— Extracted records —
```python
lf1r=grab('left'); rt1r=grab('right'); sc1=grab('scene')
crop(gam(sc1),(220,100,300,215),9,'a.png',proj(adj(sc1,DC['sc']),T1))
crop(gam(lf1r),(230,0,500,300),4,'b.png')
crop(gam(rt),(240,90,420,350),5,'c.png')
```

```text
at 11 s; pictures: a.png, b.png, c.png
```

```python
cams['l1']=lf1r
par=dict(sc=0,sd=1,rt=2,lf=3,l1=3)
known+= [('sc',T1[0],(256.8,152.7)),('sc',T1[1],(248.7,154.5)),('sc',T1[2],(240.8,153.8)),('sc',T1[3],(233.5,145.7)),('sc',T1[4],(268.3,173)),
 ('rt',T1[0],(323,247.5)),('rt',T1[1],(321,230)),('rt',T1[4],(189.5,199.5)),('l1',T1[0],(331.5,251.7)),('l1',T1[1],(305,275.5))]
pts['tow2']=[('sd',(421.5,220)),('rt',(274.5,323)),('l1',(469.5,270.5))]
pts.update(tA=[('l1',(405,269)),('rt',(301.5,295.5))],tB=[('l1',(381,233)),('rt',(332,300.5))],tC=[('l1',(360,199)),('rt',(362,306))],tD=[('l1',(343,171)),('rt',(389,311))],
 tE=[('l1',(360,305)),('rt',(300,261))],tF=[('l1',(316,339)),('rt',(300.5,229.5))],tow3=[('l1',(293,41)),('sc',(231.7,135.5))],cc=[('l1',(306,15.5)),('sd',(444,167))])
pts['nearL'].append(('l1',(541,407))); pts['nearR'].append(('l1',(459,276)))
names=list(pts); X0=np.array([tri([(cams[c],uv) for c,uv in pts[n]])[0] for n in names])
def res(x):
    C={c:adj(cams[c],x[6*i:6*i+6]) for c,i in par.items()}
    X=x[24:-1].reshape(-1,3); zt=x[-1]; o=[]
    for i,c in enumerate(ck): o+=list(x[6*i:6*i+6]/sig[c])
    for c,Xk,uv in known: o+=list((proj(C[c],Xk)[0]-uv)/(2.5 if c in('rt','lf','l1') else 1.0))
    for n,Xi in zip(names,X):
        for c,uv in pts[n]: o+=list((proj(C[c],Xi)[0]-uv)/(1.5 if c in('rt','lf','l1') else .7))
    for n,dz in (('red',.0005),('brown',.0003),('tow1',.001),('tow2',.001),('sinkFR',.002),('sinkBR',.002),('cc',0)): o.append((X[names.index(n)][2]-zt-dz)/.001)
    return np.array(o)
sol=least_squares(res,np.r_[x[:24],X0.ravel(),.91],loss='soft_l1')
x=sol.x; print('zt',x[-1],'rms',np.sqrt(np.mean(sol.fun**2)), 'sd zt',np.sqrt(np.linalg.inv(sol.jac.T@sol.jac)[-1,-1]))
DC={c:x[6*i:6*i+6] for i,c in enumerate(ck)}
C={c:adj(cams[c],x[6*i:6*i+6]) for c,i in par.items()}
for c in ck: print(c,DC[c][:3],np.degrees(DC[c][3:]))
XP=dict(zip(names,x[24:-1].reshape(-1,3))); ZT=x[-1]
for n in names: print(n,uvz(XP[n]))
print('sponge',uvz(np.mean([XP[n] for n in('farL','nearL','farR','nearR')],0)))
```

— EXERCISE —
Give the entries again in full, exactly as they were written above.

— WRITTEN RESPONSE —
```python
lf1r=grab('left'); rt1r=grab('right'); sc1=grab('scene')
crop(gam(sc1),(220,100,300,215),9,'a.png',proj(adj(sc1,DC['sc']),T1))
crop(gam(lf1r),(230,0,500,300),4,'b.png')
crop(gam(rt),(240,90,420,350),5,'c.png')
```

```text
at 11 s; pictures: a.png, b.png, c.png
```

```python
cams['l1']=lf1r
par=dict(sc=0,sd=1,rt=2,lf=3,l1=3)
known+= [('sc',T1[0],(256.8,152.7)),('sc',T1[1],(248.7,154.5)),('sc',T1[2],(240.8,153.8)),('sc',T1[3],(233.5,145.7)),('sc',T1[4],(268.3,173)),
 ('rt',T1[0],(323,247.5)),('rt',T1[1],(321,230)),('rt',T1[4],(189.5,199.5)),('l1',T1[0],(331.5,251.7)),('l1',T1[1],(305,275.5))]
pts['tow2']=[('sd',(421.5,220)),('rt',(274.5,323)),('l1',(469.5,270.5))]
pts.update(tA=[('l1',(405,269)),('rt',(301.5,295.5))],tB=[('l1',(381,233)),('rt',(332,300.5))],tC=[('l1',(360,199)),('rt',(362,306))],tD=[('l1',(343,171)),('rt',(389,311))],
 tE=[('l1',(360,305)),('rt',(300,261))],tF=[('l1',(316,339)),('rt',(300.5,229.5))],tow3=[('l1',(293,41)),('sc',(231.7,135.5))],cc=[('l1',(306,15.5)),('sd',(444,167))])
pts['nearL'].append(('l1',(541,407))); pts['nearR'].append(('l1',(459,276)))
names=list(pts); X0=np.array([tri([(cams[c],uv) for c,uv in pts[n]])[0] for n in names])
def res(x):
    C={c:adj(cams[c],x[6*i:6*i+6]) for c,i in par.items()}
    X=x[24:-1].reshape(-1,3); zt=x[-1]; o=[]
    for i,c in enumerate(ck): o+=list(x[6*i:6*i+6]/sig[c])
    for c,Xk,uv in known: o+=list((proj(C[c],Xk)[0]-uv)/(2.5 if c in('rt','lf','l1') else 1.0))
    for n,Xi in zip(names,X):
        for c,uv in pts[n]: o+=list((proj(C[c],Xi)[0]-uv)/(1.5 if c in('rt','lf','l1') else .7))
    for n,dz in (('red',.0005),('brown',.0003),('tow1',.001),('tow2',.001),('sinkFR',.002),('sinkBR',.002),('cc',0)): o.append((X[names.index(n)][2]-zt-dz)/.001)
    return np.array(o)
sol=least_squares(res,np.r_[x[:24],X0.ravel(),.91],loss='soft_l1')
x=sol.x; print('zt',x[-1],'rms',np.sqrt(np.mean(sol.fun**2)), 'sd zt',np.sqrt(np.linalg.inv(sol.jac.T@sol.jac)[-1,-1]))
DC={c:x[6*i:6*i+6] for i,c in enumerate(ck)}
C={c:adj(cams[c],x[6*i:6*i+6]) for c,i in par.items()}
for c in ck: print(c,DC[c][:3],np.degrees(DC[c][3:]))
XP=dict(zip(names,x[24:-1].reshape(-1,3))); ZT=x[-1]
for n in names: print(n,uvz(XP[n]))
print('sponge',uvz(np.mean([XP[n] for n in('farL','nearL','farR','nearR')],0)))
```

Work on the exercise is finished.